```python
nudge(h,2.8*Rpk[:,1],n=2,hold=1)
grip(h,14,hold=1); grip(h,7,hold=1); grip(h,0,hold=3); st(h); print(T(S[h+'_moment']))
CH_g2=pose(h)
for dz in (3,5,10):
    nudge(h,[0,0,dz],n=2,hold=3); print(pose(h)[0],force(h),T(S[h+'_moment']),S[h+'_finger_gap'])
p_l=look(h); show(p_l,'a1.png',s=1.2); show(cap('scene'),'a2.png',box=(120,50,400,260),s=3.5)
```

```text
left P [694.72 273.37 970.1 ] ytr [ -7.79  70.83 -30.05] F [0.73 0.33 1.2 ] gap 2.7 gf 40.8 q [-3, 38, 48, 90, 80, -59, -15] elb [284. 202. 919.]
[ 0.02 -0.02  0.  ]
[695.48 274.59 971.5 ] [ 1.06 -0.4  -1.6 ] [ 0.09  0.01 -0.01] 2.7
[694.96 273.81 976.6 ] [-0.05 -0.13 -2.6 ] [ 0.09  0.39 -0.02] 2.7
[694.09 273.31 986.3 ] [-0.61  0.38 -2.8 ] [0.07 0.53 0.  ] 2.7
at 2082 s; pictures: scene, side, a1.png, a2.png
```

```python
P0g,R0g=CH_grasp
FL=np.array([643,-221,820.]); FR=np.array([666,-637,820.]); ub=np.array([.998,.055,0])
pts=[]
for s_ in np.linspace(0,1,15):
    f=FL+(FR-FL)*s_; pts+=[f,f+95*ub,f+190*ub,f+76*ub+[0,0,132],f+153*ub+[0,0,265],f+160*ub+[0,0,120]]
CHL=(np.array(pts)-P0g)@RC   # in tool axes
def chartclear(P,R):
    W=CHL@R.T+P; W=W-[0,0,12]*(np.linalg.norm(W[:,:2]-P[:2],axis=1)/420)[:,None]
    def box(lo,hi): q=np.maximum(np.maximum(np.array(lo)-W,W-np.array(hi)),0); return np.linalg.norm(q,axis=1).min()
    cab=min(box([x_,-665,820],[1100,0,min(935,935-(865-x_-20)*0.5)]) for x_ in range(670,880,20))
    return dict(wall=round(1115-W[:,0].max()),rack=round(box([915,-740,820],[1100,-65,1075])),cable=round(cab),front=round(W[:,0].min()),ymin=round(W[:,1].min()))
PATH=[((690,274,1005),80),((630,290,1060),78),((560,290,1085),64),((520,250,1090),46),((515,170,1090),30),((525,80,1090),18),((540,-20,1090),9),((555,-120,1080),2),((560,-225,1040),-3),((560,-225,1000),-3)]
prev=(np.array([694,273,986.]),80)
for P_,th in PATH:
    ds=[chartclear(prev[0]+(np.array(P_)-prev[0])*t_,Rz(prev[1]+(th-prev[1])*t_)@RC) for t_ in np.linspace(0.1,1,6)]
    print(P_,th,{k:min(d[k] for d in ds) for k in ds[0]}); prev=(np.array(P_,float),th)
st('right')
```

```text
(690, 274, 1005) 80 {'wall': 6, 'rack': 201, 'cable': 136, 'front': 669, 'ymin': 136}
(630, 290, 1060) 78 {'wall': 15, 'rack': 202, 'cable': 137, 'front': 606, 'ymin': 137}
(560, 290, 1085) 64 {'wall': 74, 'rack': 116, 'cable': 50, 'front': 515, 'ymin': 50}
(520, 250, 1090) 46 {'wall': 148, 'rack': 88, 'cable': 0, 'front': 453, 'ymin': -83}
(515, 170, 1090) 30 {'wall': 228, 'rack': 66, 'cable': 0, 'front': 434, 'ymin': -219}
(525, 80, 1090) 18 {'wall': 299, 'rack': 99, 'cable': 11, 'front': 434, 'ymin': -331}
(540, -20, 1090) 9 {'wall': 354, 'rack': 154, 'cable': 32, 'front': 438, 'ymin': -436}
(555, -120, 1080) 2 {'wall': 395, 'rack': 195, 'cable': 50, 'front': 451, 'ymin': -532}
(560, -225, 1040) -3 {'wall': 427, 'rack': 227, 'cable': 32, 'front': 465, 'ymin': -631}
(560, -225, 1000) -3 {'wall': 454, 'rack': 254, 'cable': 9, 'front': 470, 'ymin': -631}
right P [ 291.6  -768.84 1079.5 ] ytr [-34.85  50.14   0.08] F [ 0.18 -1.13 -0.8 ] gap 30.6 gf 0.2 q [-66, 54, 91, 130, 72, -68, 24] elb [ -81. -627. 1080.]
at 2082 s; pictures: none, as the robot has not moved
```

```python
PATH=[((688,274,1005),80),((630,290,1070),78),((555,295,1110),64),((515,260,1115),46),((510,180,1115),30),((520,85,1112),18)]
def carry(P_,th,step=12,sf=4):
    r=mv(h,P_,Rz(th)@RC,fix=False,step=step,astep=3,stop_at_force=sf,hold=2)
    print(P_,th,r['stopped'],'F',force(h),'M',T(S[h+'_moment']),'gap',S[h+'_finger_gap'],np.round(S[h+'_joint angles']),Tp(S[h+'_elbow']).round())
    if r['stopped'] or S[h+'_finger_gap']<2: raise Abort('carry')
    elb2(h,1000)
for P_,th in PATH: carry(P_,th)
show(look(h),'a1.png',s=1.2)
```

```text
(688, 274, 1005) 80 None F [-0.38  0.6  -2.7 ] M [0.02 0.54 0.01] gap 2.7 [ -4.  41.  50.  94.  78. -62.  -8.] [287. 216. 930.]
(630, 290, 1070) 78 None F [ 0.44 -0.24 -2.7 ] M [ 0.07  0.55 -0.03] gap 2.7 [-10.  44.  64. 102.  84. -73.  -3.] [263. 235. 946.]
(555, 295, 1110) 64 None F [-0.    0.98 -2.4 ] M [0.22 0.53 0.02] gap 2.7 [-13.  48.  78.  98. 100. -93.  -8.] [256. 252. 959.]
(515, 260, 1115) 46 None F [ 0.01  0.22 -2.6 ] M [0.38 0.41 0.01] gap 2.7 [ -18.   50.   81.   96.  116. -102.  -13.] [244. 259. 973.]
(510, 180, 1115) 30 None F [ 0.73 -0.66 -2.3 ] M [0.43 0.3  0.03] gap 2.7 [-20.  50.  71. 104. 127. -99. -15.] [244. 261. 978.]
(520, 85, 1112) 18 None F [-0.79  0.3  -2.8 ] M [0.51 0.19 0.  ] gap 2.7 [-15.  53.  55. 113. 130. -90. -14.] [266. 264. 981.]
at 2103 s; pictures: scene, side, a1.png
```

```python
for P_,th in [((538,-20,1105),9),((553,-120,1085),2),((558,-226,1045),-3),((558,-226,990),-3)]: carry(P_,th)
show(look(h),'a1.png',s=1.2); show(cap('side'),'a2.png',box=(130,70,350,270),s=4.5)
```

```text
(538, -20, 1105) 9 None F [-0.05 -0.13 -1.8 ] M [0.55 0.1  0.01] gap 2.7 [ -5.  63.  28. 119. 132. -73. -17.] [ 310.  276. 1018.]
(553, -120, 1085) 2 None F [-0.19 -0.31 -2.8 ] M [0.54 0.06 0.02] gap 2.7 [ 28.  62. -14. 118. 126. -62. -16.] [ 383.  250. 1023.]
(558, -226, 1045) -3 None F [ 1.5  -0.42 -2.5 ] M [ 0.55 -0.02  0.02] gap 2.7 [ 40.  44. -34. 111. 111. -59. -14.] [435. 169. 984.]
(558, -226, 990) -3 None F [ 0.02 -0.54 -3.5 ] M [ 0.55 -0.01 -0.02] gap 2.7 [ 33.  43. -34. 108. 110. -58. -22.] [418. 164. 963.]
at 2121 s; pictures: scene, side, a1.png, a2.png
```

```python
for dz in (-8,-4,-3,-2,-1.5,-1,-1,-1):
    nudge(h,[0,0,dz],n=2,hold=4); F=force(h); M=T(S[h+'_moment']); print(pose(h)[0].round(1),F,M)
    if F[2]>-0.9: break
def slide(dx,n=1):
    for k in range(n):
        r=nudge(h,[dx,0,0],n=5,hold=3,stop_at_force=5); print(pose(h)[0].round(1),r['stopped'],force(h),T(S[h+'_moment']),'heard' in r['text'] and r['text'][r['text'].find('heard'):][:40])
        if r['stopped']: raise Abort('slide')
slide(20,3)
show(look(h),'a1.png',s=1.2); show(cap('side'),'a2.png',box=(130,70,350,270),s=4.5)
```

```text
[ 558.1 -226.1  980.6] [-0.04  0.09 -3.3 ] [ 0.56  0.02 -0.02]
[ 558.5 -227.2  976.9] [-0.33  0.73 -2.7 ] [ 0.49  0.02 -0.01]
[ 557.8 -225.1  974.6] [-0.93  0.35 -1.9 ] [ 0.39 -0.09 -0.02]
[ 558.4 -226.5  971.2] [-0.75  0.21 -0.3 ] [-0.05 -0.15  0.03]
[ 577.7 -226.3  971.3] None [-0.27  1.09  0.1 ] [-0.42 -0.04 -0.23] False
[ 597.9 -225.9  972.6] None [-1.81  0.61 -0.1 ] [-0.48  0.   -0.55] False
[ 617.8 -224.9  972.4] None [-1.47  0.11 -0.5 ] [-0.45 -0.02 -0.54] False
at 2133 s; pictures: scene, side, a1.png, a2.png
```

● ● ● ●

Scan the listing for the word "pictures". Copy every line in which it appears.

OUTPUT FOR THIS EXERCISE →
at 2082 s; pictures: scene, side, a1.png, a2.png
at 2082 s; pictures: none, as the robot has not moved
at 2103 s; pictures: scene, side, a1.png
at 2121 s; pictures: scene, side, a1.png, a2.png
at 2133 s; pictures: scene, side, a1.png, a2.png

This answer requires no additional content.